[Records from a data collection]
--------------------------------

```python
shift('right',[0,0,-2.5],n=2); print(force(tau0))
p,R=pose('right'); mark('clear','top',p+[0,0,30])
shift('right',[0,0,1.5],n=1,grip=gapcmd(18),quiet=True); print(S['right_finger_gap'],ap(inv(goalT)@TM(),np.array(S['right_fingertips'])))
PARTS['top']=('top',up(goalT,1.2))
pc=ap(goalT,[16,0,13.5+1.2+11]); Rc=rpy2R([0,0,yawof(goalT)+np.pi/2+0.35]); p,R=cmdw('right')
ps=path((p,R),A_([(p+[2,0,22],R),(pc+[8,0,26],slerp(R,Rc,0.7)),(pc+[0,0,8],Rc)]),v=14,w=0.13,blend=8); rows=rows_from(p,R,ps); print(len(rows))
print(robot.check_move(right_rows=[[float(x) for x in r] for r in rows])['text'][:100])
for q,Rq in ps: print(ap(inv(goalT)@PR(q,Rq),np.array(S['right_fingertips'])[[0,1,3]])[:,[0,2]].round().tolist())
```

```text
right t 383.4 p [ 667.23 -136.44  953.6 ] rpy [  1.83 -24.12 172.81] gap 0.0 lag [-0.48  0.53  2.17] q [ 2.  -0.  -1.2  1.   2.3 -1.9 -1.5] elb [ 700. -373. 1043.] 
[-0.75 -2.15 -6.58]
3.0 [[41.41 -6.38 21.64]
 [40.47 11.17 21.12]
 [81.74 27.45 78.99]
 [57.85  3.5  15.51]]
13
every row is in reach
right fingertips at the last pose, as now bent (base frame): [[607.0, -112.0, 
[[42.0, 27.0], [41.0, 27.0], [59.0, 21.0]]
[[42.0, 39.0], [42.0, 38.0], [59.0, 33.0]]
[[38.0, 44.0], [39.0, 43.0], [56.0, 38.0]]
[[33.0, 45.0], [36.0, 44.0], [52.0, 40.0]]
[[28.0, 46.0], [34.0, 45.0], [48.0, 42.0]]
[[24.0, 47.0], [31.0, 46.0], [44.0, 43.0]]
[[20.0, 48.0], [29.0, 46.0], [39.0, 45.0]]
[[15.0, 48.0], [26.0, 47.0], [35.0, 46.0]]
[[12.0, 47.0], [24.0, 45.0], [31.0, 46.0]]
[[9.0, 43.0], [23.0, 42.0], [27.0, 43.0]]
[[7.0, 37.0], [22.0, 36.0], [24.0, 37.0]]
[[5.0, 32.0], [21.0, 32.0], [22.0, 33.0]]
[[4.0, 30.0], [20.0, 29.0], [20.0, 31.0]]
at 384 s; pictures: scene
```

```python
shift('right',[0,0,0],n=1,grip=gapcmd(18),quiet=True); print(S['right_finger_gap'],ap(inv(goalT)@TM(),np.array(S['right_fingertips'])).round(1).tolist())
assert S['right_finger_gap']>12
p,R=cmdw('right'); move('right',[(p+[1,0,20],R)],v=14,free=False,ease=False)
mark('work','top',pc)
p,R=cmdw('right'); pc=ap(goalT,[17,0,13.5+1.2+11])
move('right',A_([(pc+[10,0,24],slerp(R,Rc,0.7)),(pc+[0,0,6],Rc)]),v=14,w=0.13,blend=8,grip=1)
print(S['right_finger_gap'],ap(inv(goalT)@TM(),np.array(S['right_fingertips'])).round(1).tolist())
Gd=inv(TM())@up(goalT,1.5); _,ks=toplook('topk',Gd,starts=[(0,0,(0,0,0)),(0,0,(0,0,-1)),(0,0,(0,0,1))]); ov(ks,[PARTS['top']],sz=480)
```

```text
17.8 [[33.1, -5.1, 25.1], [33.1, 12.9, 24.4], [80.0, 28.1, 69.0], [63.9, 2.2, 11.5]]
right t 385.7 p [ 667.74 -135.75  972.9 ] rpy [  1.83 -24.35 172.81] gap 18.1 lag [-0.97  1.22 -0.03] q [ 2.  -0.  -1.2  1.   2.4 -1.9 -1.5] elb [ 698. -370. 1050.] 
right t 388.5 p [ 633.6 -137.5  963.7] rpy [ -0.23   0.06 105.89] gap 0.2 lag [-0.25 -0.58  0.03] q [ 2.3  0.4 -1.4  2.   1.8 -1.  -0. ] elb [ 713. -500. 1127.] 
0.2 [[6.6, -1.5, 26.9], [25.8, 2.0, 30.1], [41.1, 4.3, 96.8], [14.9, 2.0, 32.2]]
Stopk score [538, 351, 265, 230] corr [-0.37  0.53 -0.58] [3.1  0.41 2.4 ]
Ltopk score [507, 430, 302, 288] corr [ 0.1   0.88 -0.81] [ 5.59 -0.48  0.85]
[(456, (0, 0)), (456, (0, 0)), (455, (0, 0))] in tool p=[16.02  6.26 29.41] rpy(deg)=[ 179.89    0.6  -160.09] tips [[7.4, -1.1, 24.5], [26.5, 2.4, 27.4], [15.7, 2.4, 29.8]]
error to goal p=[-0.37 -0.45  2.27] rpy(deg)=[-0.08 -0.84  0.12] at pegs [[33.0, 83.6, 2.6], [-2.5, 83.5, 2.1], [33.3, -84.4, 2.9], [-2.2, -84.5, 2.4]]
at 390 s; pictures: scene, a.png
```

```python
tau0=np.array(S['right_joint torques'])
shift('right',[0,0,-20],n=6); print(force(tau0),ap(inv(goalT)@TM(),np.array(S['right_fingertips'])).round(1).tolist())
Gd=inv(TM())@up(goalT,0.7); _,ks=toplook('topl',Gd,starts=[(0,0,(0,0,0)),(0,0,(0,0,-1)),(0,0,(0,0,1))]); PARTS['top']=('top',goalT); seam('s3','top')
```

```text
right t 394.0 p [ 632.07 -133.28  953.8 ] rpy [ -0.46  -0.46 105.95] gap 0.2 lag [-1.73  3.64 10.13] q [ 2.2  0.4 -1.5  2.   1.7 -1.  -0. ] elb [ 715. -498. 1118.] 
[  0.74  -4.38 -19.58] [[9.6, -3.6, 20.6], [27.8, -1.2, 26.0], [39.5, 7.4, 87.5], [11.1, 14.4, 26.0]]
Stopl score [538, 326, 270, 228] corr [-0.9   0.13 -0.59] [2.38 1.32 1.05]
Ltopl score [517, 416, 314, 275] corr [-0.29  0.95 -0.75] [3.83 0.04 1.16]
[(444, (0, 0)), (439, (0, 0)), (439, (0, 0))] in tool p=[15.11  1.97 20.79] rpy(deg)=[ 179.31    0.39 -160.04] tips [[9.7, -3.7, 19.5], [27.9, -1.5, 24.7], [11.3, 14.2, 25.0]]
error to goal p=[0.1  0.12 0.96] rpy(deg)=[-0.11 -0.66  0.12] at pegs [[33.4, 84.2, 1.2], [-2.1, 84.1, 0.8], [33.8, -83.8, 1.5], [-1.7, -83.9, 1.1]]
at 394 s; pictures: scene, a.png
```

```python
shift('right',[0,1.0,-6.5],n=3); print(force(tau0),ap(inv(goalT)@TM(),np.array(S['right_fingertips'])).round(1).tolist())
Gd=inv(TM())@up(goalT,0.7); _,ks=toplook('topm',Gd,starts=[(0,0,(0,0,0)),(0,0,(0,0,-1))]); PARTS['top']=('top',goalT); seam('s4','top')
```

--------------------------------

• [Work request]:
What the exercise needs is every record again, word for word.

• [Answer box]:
```python
shift('right',[0,0,-2.5],n=2); print(force(tau0))
p,R=pose('right'); mark('clear','top',p+[0,0,30])
shift('right',[0,0,1.5],n=1,grip=gapcmd(18),quiet=True); print(S['right_finger_gap'],ap(inv(goalT)@TM(),np.array(S['right_fingertips'])))
PARTS['top']=('top',up(goalT,1.2))
pc=ap(goalT,[16,0,13.5+1.2+11]); Rc=rpy2R([0,0,yawof(goalT)+np.pi/2+0.35]); p,R=cmdw('right')
ps=path((p,R),A_([(p+[2,0,22],R),(pc+[8,0,26],slerp(R,Rc,0.7)),(pc+[0,0,8],Rc)]),v=14,w=0.13,blend=8); rows=rows_from(p,R,ps); print(len(rows))
print(robot.check_move(right_rows=[[float(x) for x in r] for r in rows])['text'][:100])
for q,Rq in ps: print(ap(inv(goalT)@PR(q,Rq),np.array(S['right_fingertips'])[[0,1,3]])[:,[0,2]].round().tolist())
```

```text
right t 383.4 p [ 667.23 -136.44  953.6 ] rpy [  1.83 -24.12 172.81] gap 0.0 lag [-0.48  0.53  2.17] q [ 2.  -0.  -1.2  1.   2.3 -1.9 -1.5] elb [ 700. -373. 1043.] 
[-0.75 -2.15 -6.58]
3.0 [[41.41 -6.38 21.64]
 [40.47 11.17 21.12]
 [81.74 27.45 78.99]
 [57.85  3.5  15.51]]
13
every row is in reach
right fingertips at the last pose, as now bent (base frame): [[607.0, -112.0, 
[[42.0, 27.0], [41.0, 27.0], [59.0, 21.0]]
[[42.0, 39.0], [42.0, 38.0], [59.0, 33.0]]
[[38.0, 44.0], [39.0, 43.0], [56.0, 38.0]]
[[33.0, 45.0], [36.0, 44.0], [52.0, 40.0]]
[[28.0, 46.0], [34.0, 45.0], [48.0, 42.0]]
[[24.0, 47.0], [31.0, 46.0], [44.0, 43.0]]
[[20.0, 48.0], [29.0, 46.0], [39.0, 45.0]]
[[15.0, 48.0], [26.0, 47.0], [35.0, 46.0]]
[[12.0, 47.0], [24.0, 45.0], [31.0, 46.0]]
[[9.0, 43.0], [23.0, 42.0], [27.0, 43.0]]
[[7.0, 37.0], [22.0, 36.0], [24.0, 37.0]]
[[5.0, 32.0], [21.0, 32.0], [22.0, 33.0]]
[[4.0, 30.0], [20.0, 29.0], [20.0, 31.0]]
at 384 s; pictures: scene
```

```python
shift('right',[0,0,0],n=1,grip=gapcmd(18),quiet=True); print(S['right_finger_gap'],ap(inv(goalT)@TM(),np.array(S['right_fingertips'])).round(1).tolist())
assert S['right_finger_gap']>12
p,R=cmdw('right'); move('right',[(p+[1,0,20],R)],v=14,free=False,ease=False)
mark('work','top',pc)
p,R=cmdw('right'); pc=ap(goalT,[17,0,13.5+1.2+11])
move('right',A_([(pc+[10,0,24],slerp(R,Rc,0.7)),(pc+[0,0,6],Rc)]),v=14,w=0.13,blend=8,grip=1)
print(S['right_finger_gap'],ap(inv(goalT)@TM(),np.array(S['right_fingertips'])).round(1).tolist())
Gd=inv(TM())@up(goalT,1.5); _,ks=toplook('topk',Gd,starts=[(0,0,(0,0,0)),(0,0,(0,0,-1)),(0,0,(0,0,1))]); ov(ks,[PARTS['top']],sz=480)
```

```text
17.8 [[33.1, -5.1, 25.1], [33.1, 12.9, 24.4], [80.0, 28.1, 69.0], [63.9, 2.2, 11.5]]
right t 385.7 p [ 667.74 -135.75  972.9 ] rpy [  1.83 -24.35 172.81] gap 18.1 lag [-0.97  1.22 -0.03] q [ 2.  -0.  -1.2  1.   2.4 -1.9 -1.5] elb [ 698. -370. 1050.] 
right t 388.5 p [ 633.6 -137.5  963.7] rpy [ -0.23   0.06 105.89] gap 0.2 lag [-0.25 -0.58  0.03] q [ 2.3  0.4 -1.4  2.   1.8 -1.  -0. ] elb [ 713. -500. 1127.] 
0.2 [[6.6, -1.5, 26.9], [25.8, 2.0, 30.1], [41.1, 4.3, 96.8], [14.9, 2.0, 32.2]]
Stopk score [538, 351, 265, 230] corr [-0.37  0.53 -0.58] [3.1  0.41 2.4 ]
Ltopk score [507, 430, 302, 288] corr [ 0.1   0.88 -0.81] [ 5.59 -0.48  0.85]
[(456, (0, 0)), (456, (0, 0)), (455, (0, 0))] in tool p=[16.02  6.26 29.41] rpy(deg)=[ 179.89    0.6  -160.09] tips [[7.4, -1.1, 24.5], [26.5, 2.4, 27.4], [15.7, 2.4, 29.8]]
error to goal p=[-0.37 -0.45  2.27] rpy(deg)=[-0.08 -0.84  0.12] at pegs [[33.0, 83.6, 2.6], [-2.5, 83.5, 2.1], [33.3, -84.4, 2.9], [-2.2, -84.5, 2.4]]
at 390 s; pictures: scene, a.png
```

```python
tau0=np.array(S['right_joint torques'])
shift('right',[0,0,-20],n=6); print(force(tau0),ap(inv(goalT)@TM(),np.array(S['right_fingertips'])).round(1).tolist())
Gd=inv(TM())@up(goalT,0.7); _,ks=toplook('topl',Gd,starts=[(0,0,(0,0,0)),(0,0,(0,0,-1)),(0,0,(0,0,1))]); PARTS['top']=('top',goalT); seam('s3','top')
```

```text
right t 394.0 p [ 632.07 -133.28  953.8 ] rpy [ -0.46  -0.46 105.95] gap 0.2 lag [-1.73  3.64 10.13] q [ 2.2  0.4 -1.5  2.   1.7 -1.  -0. ] elb [ 715. -498. 1118.] 
[  0.74  -4.38 -19.58] [[9.6, -3.6, 20.6], [27.8, -1.2, 26.0], [39.5, 7.4, 87.5], [11.1, 14.4, 26.0]]
Stopl score [538, 326, 270, 228] corr [-0.9   0.13 -0.59] [2.38 1.32 1.05]
Ltopl score [517, 416, 314, 275] corr [-0.29  0.95 -0.75] [3.83 0.04 1.16]
[(444, (0, 0)), (439, (0, 0)), (439, (0, 0))] in tool p=[15.11  1.97 20.79] rpy(deg)=[ 179.31    0.39 -160.04] tips [[9.7, -3.7, 19.5], [27.9, -1.5, 24.7], [11.3, 14.2, 25.0]]
error to goal p=[0.1  0.12 0.96] rpy(deg)=[-0.11 -0.66  0.12] at pegs [[33.4, 84.2, 1.2], [-2.1, 84.1, 0.8], [33.8, -83.8, 1.5], [-1.7, -83.9, 1.1]]
at 394 s; pictures: scene, a.png
```

```python
shift('right',[0,1.0,-6.5],n=3); print(force(tau0),ap(inv(goalT)@TM(),np.array(S['right_fingertips'])).round(1).tolist())
Gd=inv(TM())@up(goalT,0.7); _,ks=toplook('topm',Gd,starts=[(0,0,(0,0,0)),(0,0,(0,0,-1))]); PARTS['top']=('top',goalT); seam('s4','top')
```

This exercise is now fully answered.